Posted: Mon Apr 01, 2024 4:54 pm
by Sa41848
Hello ladies and gentleman. I am new to this forum so sorry if somehow I broke a rule :wink:
I want to create a working TSS for my OS, but it is stopping my OS from working.
I really dont know what is happening but when I remove the TSS the KERNLDR just works fine!
I would really appreciate any help about it. [-o<

Re: Setting the TSS is breaking my OS!

Posted: Tue Jun 11, 2024 6:39 pm
by Octocontrabass
What kind of debugging have you tried so far?

Re: Setting the TSS is breaking my OS!

Posted: Wed Jul 03, 2024 11:22 am
by Sa41848
well... I think none

Re: Setting the TSS is breaking my OS!

Posted: Wed Jul 03, 2024 9:39 pm
by Octocontrabass
Most virtual machines have some debugging capabilities. Are you using a virtual machine, and if so, which one?

Re: Setting the TSS is breaking my OS!

Posted: Thu Jul 04, 2024 2:14 pm
by Sa41848
I'm using virtualbox to test my OS

Re: Setting the TSS is breaking my OS!

Posted: Thu Jul 04, 2024 5:42 pm
by Octocontrabass
VirtualBox has some logging capabilities and a built-in debugger. The logs might give some hints about what's wrong, and you can use the debugger to examine your code while it's running. You can share the logs here if you're not sure how to interpret them. Unfortunately I'm not very familiar with VirtualBox, so I can't give you any more specific advice than that.

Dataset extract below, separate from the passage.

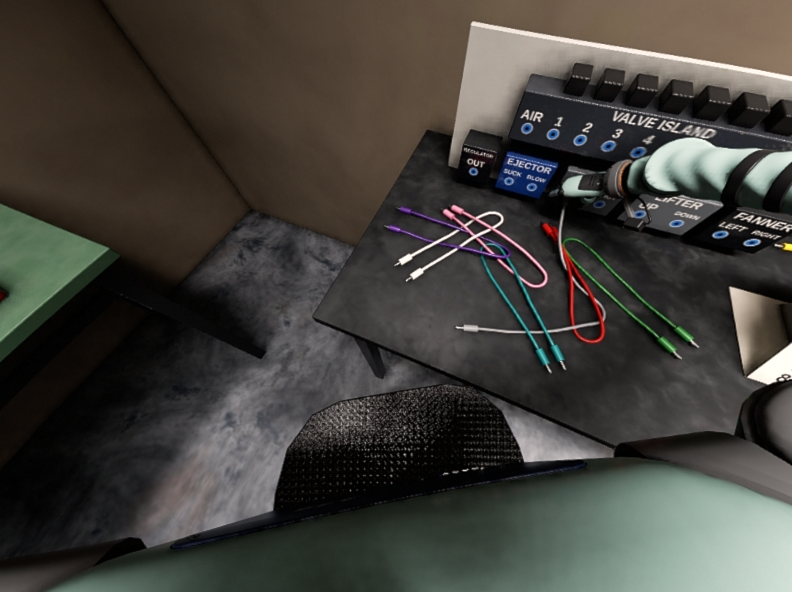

You may have better luck using a different virtual machine, such as QEMU or Bochs. QEMU has much better logging functions, but requires an external debugger (usually GDB). Bochs has a built-in debugger.

Re: Setting the TSS is breaking my OS!

Posted: Sat Jul 06, 2024 2:20 pm
by MichaelPetch
I'd recommend using BOCHS debugger to step through the code to see where things go wrong. BOCHS is better suited for debugging real mode code than QEMU (IMHO). In this case you read 23 sectors of 512 bytes (11766 bytes = 0x2E00 bytes) from KERNLDR.SYS to memory address 0x500. This means you are reading code/data to address 0x500 to 0x3300 (0x500+0x2E00). You then read TEOS32.TEX to 0x3000. 0x3000 < 0x3300 so you have started to overwrite TEOS32.TEX on top of the memory where your KERNLDR.SYS was loaded into memory. To fix this in kernldr.asm change 0x3000 to something higher like 0x4000 (or some other value that won't collide with memory you are already using).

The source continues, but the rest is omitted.